As palavras são como vinho, é preciso beber para sabê-las. Mas, não é tão simples, é preciso antes aprender a bebê-las, degustá-las,descobrir os seus becos, seus meandros, seus aromas secretos de palavras, saber esperar a sua hora minúscula, oculta, seus caramelos congelados que esperam a chegada da primavera para transformar-se de novo em palavras pétreas e poder significar.

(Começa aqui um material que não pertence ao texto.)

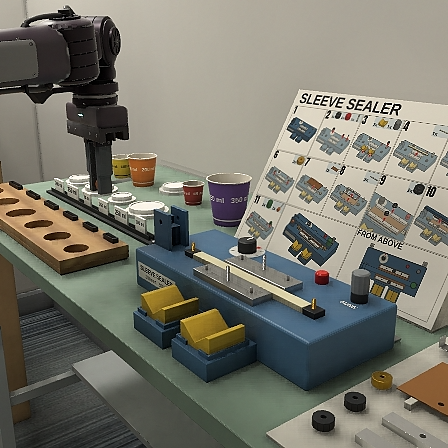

sexta-feira, 26 de junho de 2009


"Em Lagos em Agosto o sol cai a direito e há sítios onde até o chão é
caiado. O sol é pesado e a luz leve. Caminho no passeio rente ao muro mas
não caibo na sombra. A sombra é uma fita estreita. Mergulho a mão na sombra
como se a mergulhasse na água.
A loja dos barros fica numa pequena rua do outro lado da praça. Fica depois
da taberna fresca e da oficina do ferreiro.

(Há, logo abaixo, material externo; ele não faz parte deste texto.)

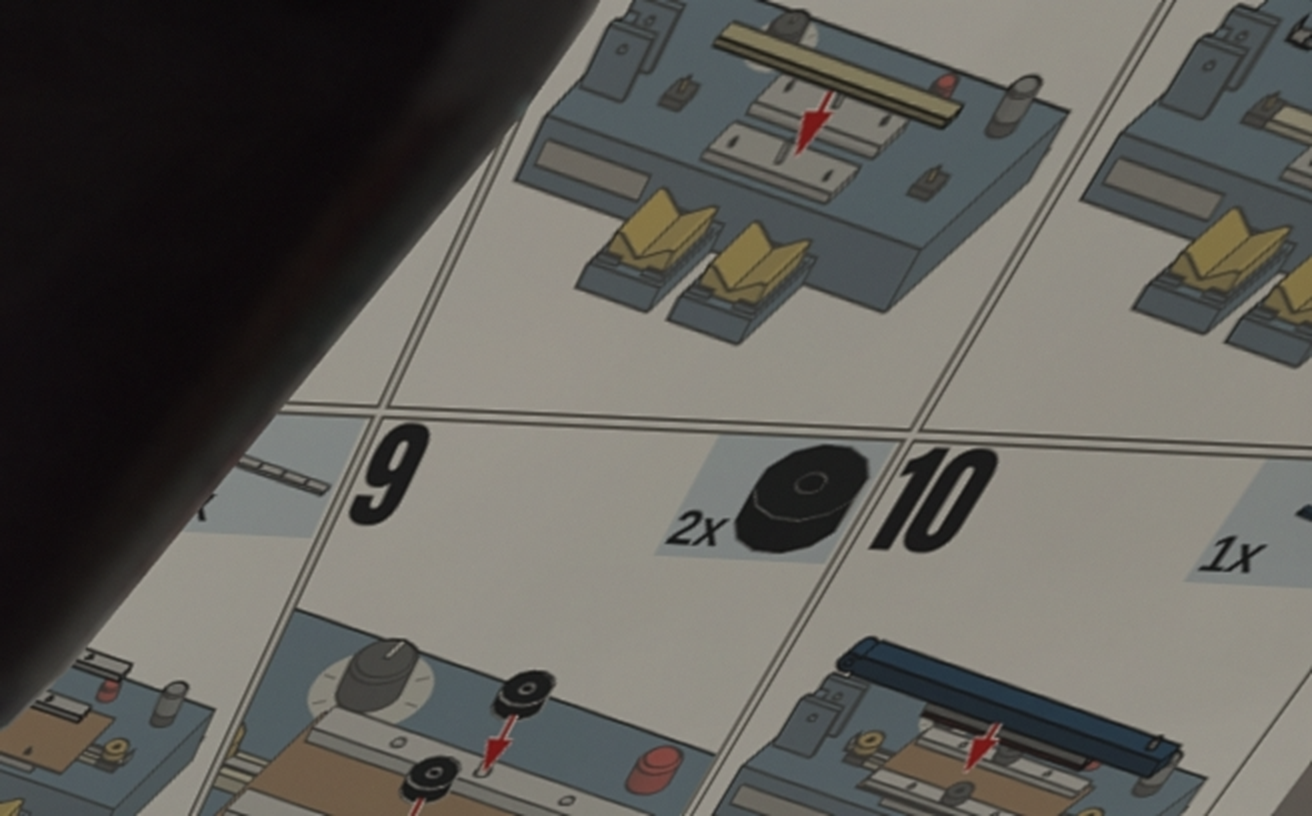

Entro na loja dos barros. A mulher que os vende é pequena e velha, vestida
de preto. Está em frente de mim rodeada de ânforas. À direita e à esquerda o
chão e as prateleiras estão cobertos de louças alinhadas, empilhadas e
amontoadas: pratos, bilhas, tigelas, ânforas. Há duas espécies de barro:
barro cor-de-rosa pálido e barro vermelho-escuro. Barro que desde tempos
imemoriais os homens aprenderam a modelar numa medida humana. Formas que
através dos séculos vêm de mão em mão. A loja onde estou é como uma loja de
Creta. Olho as ânforas de barro pálido poisadas em minha frente no chão.
Talvez a arte deste tempo em que vivo me tenha ensinado a olhá-las melhor.
Talvez a arte deste tempo tenha sido uma arte de ascese que serviu para
limpar o olhar.
A beleza da ânfora de barro pálido é tão evidente, tão certa que não pode
ser descrita. Mas eu sei que a palavra beleza não é nada, sei que a beleza
não existe em si mas é apenas o rosto, a forma, o sinal de uma verdade da
qual ela não pode ser separada. Não falo de uma beleza estética mas sim de
uma beleza poética.
Olho para a ânfora: quando a encher de água ela me dará de beber. Mas já
agora ela me dá de beber. Paz e alegria, deslumbramento de estar no mundo,
religação.
Olho para a ânfora na pequena loja dos barros. Aqui paira uma doce penumbra.
Lá fora está o sol. A ânfora estabelece uma aliança entre mim e o sol.
Olho para a ânfora igual a todas as outras ânforas, a ânfora inumeravelmente
repetida mas que nenhuma repetição pode aviltar porque nela existe um
princípio incorruptível.
Porém, lá fora na rua, sob o peso do mesmo sol, outras coisas me são
oferecidas. Coisas diferentes. Não têm nada de comum nem comigo nem com o
sol. Vêm de um mundo onde a aliança foi quebrada. Mundo que não está
religado nem ao sol nem à lua, nem a Ísis, nem a Deméter, nem aos astros,
nem ao eterno. Mundo que pode ser habitat mas não é um reino.
O reino agora é só aquele que cada um por si mesmo encontra e conquista, a
aliança que cada um tece.
Este é o reino que buscamos nas praias de mar verde, no azul suspenso da
noite, na pureza da cal, na pequena pedra polida, no perfume do orégão.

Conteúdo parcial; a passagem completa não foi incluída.